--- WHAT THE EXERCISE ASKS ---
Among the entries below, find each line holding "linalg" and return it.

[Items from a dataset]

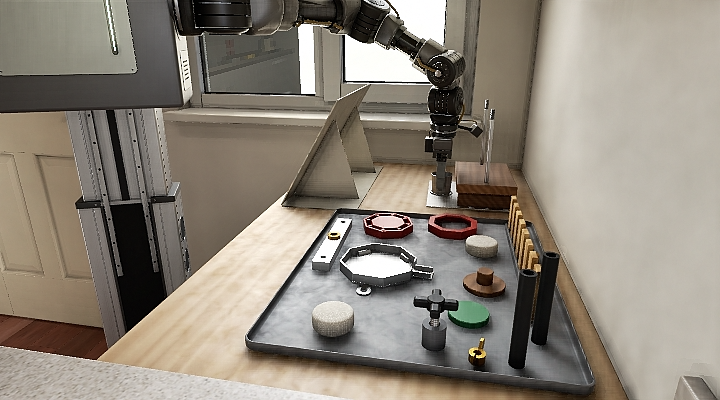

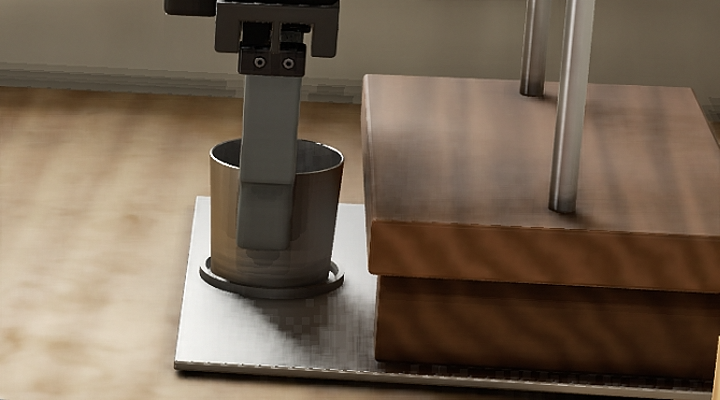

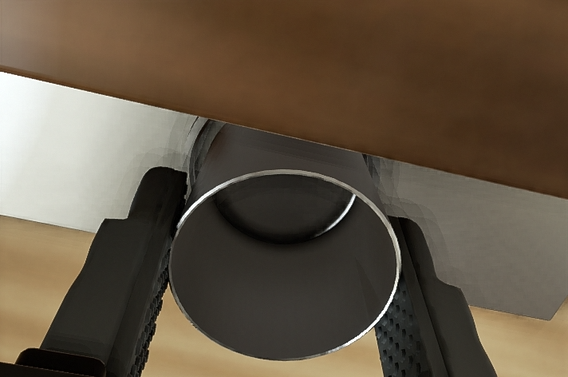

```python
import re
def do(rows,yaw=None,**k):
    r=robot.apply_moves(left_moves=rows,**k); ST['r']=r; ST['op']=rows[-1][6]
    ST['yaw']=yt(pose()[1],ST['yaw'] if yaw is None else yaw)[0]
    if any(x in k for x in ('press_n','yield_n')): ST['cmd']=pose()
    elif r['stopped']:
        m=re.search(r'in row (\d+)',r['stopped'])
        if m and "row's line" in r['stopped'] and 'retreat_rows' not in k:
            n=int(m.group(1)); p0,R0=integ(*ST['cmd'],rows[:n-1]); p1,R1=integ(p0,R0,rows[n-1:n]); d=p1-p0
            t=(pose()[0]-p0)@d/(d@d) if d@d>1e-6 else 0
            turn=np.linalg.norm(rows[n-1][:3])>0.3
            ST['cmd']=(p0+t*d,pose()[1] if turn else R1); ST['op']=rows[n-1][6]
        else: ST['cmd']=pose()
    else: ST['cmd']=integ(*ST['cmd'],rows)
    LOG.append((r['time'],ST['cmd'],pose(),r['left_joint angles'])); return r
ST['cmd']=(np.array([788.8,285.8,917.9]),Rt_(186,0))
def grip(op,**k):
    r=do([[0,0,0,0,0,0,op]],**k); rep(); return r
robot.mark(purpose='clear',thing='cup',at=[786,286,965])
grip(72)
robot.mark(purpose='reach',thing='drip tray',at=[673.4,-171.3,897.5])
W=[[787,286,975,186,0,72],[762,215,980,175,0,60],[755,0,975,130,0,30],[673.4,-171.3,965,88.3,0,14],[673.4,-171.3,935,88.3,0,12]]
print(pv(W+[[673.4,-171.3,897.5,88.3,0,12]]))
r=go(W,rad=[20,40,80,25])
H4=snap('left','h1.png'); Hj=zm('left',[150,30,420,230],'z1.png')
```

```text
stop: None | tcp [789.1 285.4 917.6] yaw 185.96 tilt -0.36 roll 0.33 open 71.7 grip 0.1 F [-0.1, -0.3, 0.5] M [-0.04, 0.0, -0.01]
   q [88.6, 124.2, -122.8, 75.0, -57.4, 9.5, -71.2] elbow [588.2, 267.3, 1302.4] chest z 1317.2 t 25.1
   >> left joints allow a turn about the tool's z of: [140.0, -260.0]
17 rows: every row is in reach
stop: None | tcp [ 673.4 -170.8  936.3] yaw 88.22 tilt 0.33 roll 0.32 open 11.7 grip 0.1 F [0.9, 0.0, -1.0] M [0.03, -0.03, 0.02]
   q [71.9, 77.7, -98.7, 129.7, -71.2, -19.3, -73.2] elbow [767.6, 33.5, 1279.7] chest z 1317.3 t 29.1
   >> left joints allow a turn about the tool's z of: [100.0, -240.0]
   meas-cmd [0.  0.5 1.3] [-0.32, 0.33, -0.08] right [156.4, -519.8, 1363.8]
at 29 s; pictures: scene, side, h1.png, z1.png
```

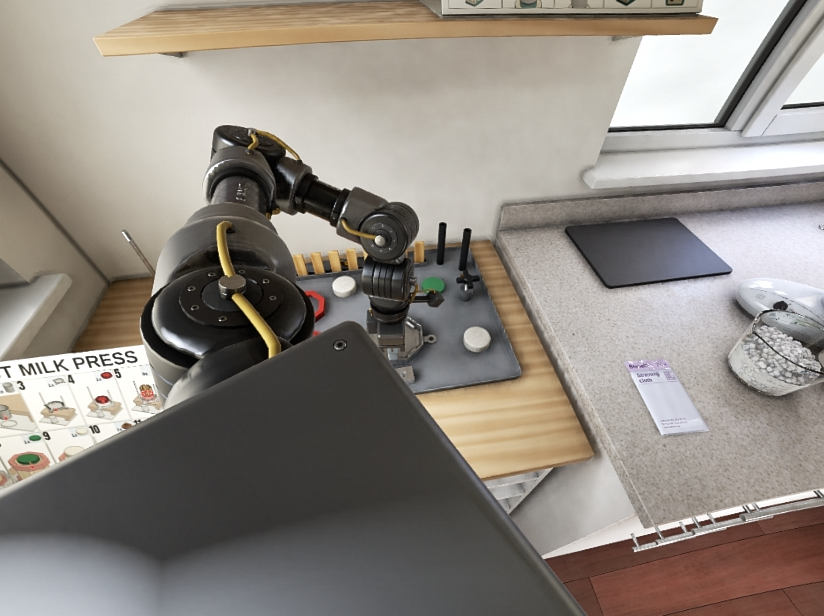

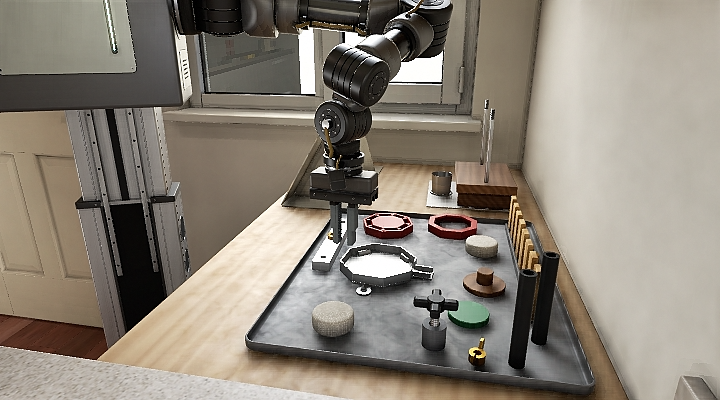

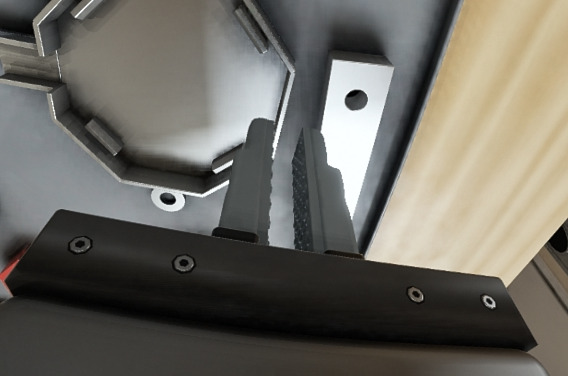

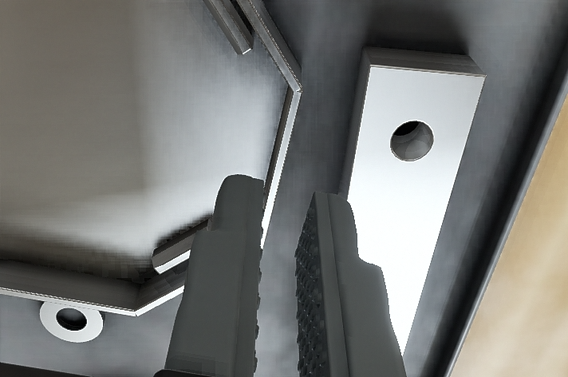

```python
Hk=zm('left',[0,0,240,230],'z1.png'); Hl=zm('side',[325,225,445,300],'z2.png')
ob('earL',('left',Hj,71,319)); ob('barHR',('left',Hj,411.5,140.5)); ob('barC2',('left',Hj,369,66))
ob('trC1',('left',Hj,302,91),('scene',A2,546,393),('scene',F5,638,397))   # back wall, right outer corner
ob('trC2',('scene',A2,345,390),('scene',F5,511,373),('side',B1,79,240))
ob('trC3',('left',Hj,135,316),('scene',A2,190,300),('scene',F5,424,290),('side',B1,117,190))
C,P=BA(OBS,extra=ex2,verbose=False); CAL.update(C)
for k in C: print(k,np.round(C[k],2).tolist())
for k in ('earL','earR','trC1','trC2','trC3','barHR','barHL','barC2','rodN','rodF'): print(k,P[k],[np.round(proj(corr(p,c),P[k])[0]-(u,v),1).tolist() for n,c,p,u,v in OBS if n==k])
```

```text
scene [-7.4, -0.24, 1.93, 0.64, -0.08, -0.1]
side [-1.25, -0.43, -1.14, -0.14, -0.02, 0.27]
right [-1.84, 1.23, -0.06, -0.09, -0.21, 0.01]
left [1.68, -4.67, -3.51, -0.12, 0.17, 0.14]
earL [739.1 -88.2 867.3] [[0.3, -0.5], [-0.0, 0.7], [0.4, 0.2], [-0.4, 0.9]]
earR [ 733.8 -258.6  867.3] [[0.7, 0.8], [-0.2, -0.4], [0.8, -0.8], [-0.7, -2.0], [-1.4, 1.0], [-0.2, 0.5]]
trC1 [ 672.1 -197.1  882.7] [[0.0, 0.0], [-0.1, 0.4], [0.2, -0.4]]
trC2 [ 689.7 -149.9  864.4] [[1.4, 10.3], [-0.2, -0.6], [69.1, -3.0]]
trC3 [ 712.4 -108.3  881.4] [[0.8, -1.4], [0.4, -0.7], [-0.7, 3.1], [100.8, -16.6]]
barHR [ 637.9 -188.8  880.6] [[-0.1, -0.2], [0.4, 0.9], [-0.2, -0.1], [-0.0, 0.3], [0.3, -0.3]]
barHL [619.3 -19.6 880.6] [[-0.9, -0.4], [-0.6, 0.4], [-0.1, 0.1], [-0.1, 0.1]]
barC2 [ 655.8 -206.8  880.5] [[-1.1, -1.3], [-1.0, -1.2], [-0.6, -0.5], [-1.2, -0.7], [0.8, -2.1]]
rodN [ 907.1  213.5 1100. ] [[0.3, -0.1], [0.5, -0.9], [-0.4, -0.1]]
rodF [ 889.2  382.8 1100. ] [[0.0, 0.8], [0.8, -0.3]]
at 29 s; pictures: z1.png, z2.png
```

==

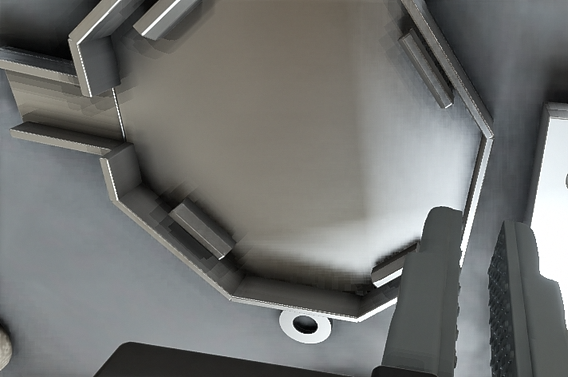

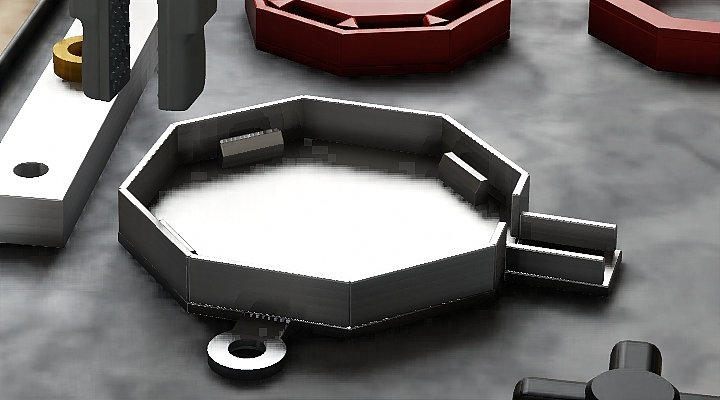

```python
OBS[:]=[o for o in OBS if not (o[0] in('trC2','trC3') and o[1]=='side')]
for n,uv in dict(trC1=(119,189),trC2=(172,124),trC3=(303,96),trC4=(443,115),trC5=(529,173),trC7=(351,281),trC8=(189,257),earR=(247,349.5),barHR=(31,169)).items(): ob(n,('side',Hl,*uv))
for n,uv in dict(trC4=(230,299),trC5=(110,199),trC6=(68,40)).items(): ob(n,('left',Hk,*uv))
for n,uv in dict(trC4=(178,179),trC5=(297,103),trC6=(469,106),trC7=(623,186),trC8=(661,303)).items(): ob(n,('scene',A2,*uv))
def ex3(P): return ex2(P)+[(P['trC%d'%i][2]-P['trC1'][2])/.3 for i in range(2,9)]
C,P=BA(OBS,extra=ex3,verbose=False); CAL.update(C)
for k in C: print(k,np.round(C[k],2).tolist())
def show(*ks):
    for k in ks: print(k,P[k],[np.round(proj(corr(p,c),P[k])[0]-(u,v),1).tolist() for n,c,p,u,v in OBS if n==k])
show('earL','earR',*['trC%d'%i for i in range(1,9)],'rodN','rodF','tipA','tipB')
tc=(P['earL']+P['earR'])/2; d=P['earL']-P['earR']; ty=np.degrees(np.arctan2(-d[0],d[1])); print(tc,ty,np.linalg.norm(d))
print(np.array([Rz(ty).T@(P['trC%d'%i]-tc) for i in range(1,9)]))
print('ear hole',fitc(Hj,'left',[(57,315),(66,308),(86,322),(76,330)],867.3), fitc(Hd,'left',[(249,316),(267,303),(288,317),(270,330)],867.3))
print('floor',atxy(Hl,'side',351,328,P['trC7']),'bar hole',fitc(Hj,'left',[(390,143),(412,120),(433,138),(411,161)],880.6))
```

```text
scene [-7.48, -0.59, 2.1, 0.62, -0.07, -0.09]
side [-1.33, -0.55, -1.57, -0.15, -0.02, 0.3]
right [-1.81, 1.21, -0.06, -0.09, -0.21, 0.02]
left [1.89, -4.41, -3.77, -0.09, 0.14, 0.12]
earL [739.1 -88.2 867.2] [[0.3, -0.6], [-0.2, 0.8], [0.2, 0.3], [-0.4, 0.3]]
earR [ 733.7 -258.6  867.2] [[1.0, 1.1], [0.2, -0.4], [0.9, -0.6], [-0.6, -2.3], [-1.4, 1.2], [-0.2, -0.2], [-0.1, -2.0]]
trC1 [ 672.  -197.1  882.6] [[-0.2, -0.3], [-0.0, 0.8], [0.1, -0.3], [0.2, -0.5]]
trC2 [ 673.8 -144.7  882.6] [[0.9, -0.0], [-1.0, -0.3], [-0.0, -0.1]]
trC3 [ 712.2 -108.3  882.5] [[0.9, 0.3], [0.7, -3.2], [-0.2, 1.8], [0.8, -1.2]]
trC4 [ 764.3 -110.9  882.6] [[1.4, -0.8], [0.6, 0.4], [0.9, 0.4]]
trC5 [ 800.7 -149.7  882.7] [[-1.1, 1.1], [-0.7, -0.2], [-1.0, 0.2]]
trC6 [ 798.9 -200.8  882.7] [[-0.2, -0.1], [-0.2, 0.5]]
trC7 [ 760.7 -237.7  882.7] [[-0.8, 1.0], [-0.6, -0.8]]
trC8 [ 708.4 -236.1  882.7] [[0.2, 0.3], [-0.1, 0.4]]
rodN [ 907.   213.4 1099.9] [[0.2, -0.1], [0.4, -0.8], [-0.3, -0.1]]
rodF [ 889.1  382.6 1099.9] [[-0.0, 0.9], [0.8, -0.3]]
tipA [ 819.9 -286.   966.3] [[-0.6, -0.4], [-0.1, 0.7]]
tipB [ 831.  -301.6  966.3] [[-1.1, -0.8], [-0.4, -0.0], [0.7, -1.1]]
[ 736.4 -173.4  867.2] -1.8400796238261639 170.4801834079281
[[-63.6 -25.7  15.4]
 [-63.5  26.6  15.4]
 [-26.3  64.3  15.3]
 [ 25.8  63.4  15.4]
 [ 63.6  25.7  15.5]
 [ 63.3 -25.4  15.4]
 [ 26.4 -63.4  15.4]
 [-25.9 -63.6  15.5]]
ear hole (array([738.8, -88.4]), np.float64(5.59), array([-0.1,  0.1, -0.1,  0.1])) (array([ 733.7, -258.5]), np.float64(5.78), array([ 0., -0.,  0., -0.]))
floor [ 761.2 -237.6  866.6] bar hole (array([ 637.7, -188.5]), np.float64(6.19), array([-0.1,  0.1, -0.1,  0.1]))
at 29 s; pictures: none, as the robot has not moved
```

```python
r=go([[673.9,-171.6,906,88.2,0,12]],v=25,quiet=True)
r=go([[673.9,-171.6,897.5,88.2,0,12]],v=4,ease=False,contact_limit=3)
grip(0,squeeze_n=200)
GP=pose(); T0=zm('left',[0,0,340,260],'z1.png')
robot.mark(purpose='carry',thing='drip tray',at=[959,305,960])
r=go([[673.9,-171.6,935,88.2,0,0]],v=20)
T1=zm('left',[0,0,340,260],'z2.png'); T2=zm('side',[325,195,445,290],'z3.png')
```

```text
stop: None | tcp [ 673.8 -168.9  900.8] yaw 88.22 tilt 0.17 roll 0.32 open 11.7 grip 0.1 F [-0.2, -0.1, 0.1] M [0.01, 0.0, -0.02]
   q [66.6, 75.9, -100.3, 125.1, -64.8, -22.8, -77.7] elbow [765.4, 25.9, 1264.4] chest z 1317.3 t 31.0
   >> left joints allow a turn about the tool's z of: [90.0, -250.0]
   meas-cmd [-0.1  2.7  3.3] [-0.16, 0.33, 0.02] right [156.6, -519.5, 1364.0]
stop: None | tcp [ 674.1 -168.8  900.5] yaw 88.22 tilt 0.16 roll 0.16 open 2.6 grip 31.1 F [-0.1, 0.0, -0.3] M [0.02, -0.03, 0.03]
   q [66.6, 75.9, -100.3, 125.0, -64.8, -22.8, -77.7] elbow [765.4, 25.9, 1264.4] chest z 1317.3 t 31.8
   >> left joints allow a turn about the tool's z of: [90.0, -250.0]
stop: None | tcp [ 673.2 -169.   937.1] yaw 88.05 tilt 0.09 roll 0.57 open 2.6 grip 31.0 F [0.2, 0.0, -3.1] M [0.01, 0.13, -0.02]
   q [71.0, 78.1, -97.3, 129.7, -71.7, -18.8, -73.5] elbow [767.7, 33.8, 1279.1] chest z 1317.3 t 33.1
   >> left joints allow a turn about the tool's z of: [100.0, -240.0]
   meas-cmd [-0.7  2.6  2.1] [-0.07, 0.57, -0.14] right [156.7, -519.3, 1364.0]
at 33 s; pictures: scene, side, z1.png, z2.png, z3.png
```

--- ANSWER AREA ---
            turn=np.linalg.norm(rows[n-1][:3])>0.3
tc=(P['earL']+P['earR'])/2; d=P['earL']-P['earR']; ty=np.degrees(np.arctan2(-d[0],d[1])); print(tc,ty,np.linalg.norm(d))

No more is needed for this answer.